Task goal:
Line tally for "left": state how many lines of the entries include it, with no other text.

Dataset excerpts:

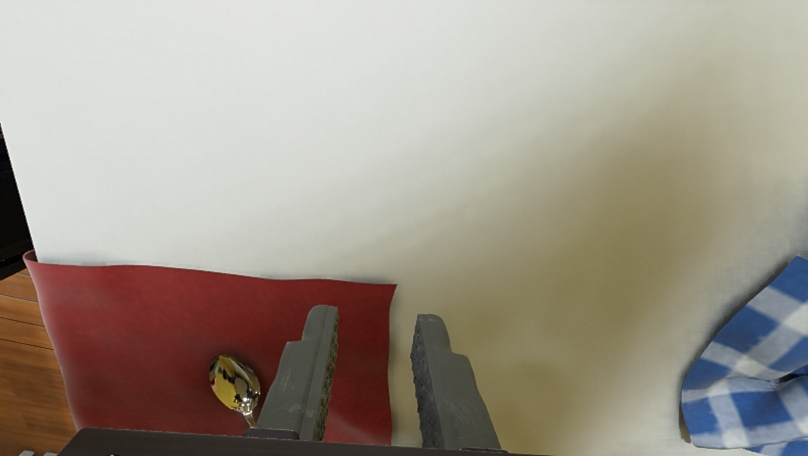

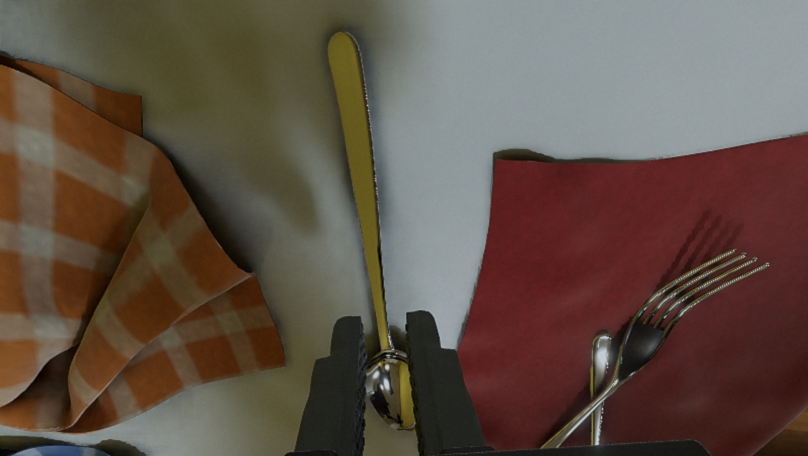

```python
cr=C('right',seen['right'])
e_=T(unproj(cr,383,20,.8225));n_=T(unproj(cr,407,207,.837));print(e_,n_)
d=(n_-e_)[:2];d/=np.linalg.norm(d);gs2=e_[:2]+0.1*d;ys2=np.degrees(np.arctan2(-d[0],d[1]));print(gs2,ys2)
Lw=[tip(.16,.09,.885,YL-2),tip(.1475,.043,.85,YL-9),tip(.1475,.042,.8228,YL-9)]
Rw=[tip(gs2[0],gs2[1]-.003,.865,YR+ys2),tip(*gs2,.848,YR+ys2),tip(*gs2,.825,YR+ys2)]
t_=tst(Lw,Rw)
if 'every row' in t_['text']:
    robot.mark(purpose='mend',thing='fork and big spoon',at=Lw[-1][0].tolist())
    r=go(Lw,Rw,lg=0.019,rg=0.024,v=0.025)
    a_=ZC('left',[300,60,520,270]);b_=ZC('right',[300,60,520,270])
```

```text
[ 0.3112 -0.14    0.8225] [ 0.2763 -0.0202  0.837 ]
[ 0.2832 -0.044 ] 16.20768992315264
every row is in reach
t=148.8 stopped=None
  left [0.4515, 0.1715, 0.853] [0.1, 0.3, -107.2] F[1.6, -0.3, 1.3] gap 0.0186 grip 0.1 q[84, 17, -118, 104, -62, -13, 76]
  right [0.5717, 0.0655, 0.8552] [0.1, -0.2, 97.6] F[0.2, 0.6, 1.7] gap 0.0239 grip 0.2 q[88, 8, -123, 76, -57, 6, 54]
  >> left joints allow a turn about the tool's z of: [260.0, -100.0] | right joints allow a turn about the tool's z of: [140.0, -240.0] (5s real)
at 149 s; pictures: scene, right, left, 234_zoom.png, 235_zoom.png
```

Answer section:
4